Web3 means a lot of things to a lot of people. In this context the decentralization enabled by blockchain or federation is probably what the GP is talking about. With a decentralized app you can't be banned in the same way (though this presents other problems).

While blockchain based technologies are often cited as an example of Web3, and some of the worst hype offenders are pushing this. It's not exclusively blockchain.

In some ways Web3 is a return to earlier internet where there were open protocols rather than everything being controlled by companies. Redecentralize[0] has a great set of founder interviews talking about some of the projects and challenges.

To be clear it's not necessarily anti-company, just a recognition that a handful of companies controlling everything is problematic. Coupled with a recognition that running at the scale of the Big 5 is prohibitive (e.g. server costs, preventing malicious actors, people to handle problems).

The UX around these things is hard, though getting better. Mastodon[1] is a reasonable alternative to twitter now (doubly so if you cross-post).

Gitcoin[2] is a good example of a Web3 app (all the core functions are smart contracts on the Ethereum blockchain).

There are plenty of example of Web3 apps(dapps) on Webby[3] and DApp.com[4] (though the latter you have to wade through all the Decentralized Finance stuff).

[0]: https://redecentralize.org/interviews/ [1]: https://mastodon.social [2]: https://gitcoin.co/ [3]: https://heywebby.app/webby [4]: https://www.dapp.com/topics

That's actually very interesting.
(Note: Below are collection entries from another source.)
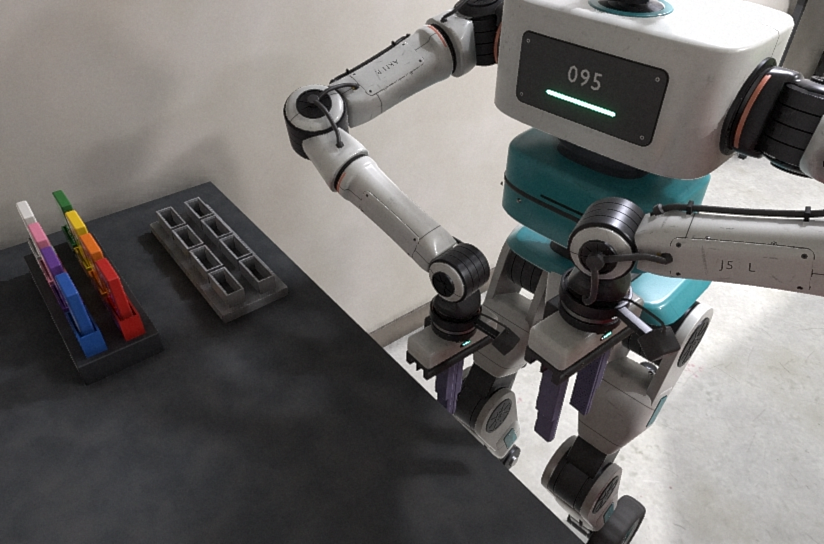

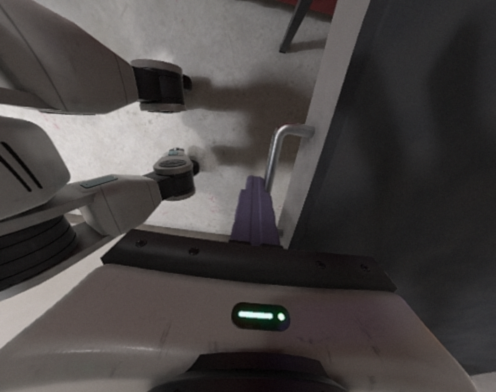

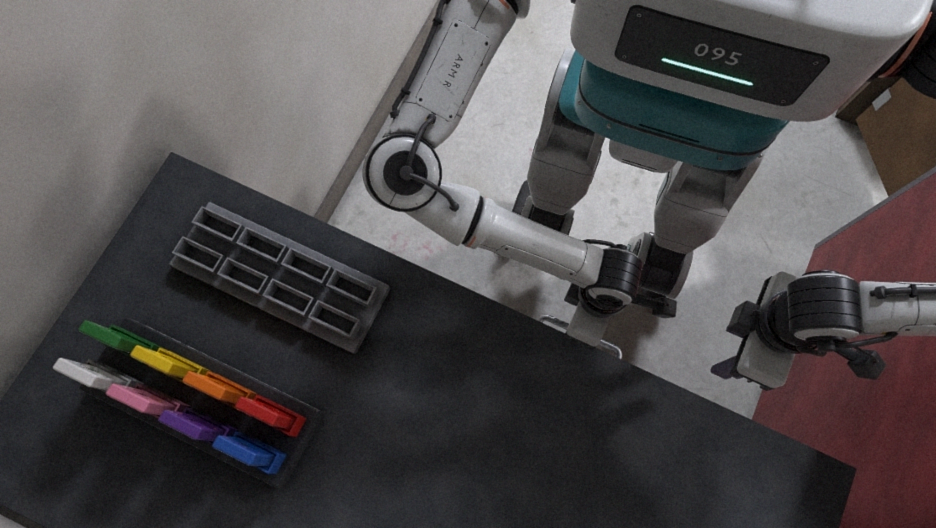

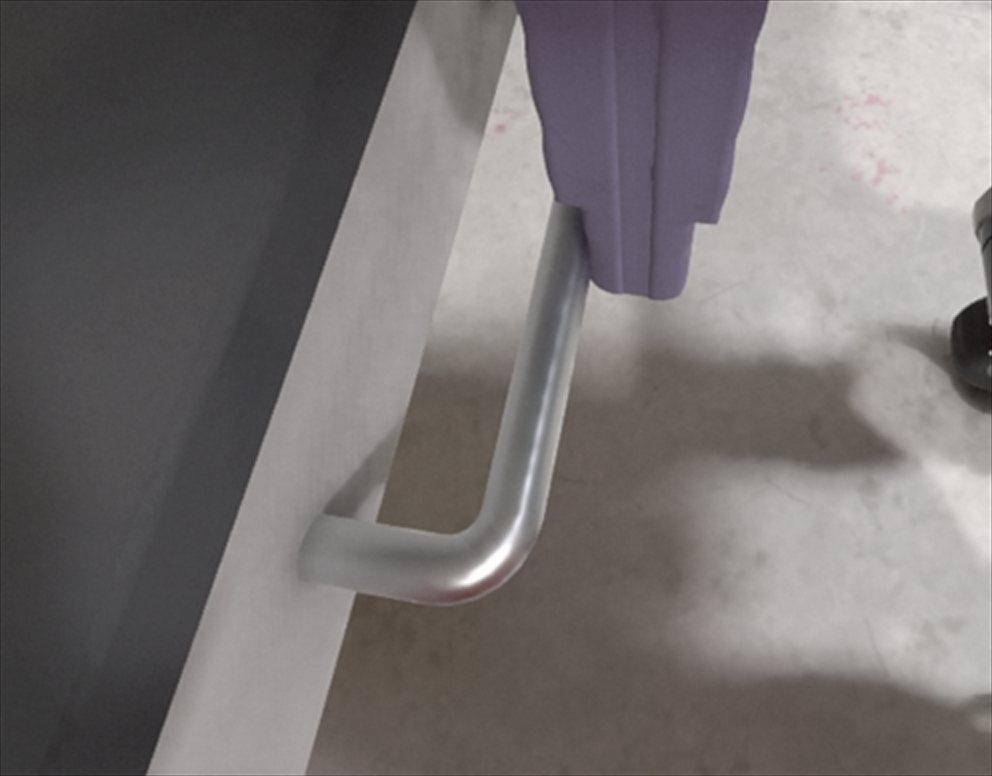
One problem I have started to run into recently however, is that you can't mention the word "blockchain" any more without being laughed out of the room (in some circles), and in many cases rightly so. The word has just been to much vaporware-ified and misused because VCs and other decision-makers were eating it up like crazy.
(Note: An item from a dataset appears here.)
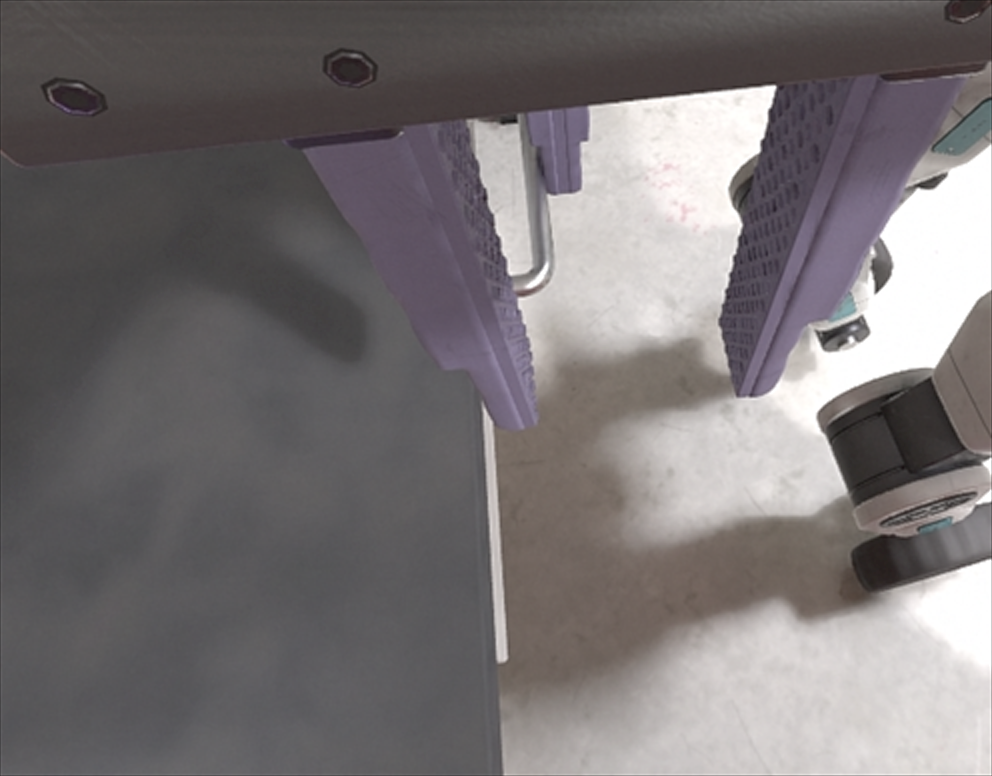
However, it seems like blockchain-based technologies are to be an integral part of web3, or are there alternatives to it? Is there a way to talk about the concept without mentioning blockchain?

Blockchain(s) are certainly one of the building blocks, but it should be possible to talk about what you're building without mentioning the underlying technology. Indeed, it should be somewhat irrelevant unless people want to dig into the detail.

That's why efforts like redecentralize are so important. It's more talking about objectives like privacy, censorship resistance, etc.

There are a subset of people that go, let's build with "the blockchain" for the hype and another subset that recognizes that blockchains are one of a number of tools in the arsenal of solving a problem.

Efforts like Matrix, SSB, OpenBazaar, and IPFS are all 'Web3' technologies without being on the blockchain.

If you do need to talk blockchains, two terms that likely aren't so loaded are 'smart contracts' and 'dapps' (distributed apps).

Cryptography is not blockchain.

Blockchain is a very heavy technology that solves the Consensus Problem. That's amazing, but almost no real world problems except cryptocurrency has a Consensus Problem.

For almost everything else, there are much simpler, easier-to-understand and _far_ computationally lighter cryptographic solutions that aren't blockchain.

When the blockchain / dapp hype got huge for a minute in 2017, I asked a “crypto enthusiast” friend to pitch me on why I should use his dapp (some sort of gambling game).

He went on and on about double spending and consensus. i asked him why anybody, even his “ico investors” would care about any of that just to play a (slow) game.

He went back into double spending and byzantium generals and using Brave for tokenized payments.

This pattern repeated with every single dapp I came across.

Definitely sounds like an inability to pitch correctly. In the case of a gambling game there are a number of things that you could pitch in a better way:

  * It's possible to gamble even in jurisdictions that make it illegal.
  * The rules are encoded and visible, the house might always win, but at least they're not cheating.
Disclaimer: I'm not pro gambling
Neither of those require a fleet of GPUs powered by a hydroelectric dam to balance the accounting.

The former point almost certainly makes small disposable servers in a variety of jurisdictions a requirement. There might be many millions of crypto users around the world, but there are very few running their own nodes, and fewer still actively mining. Block generation is practically as monopolised as the banking system it supposedly replaces.

To the latter, I worked a cryptocurrency casino and the provably fair algorithms were implemented using the core Node.js crypto libraries and completely independent from all the blockchain nodes. The sheer frequency of by users completely rules out any chance of leveraging a smart contract or block data as a base for the RNG.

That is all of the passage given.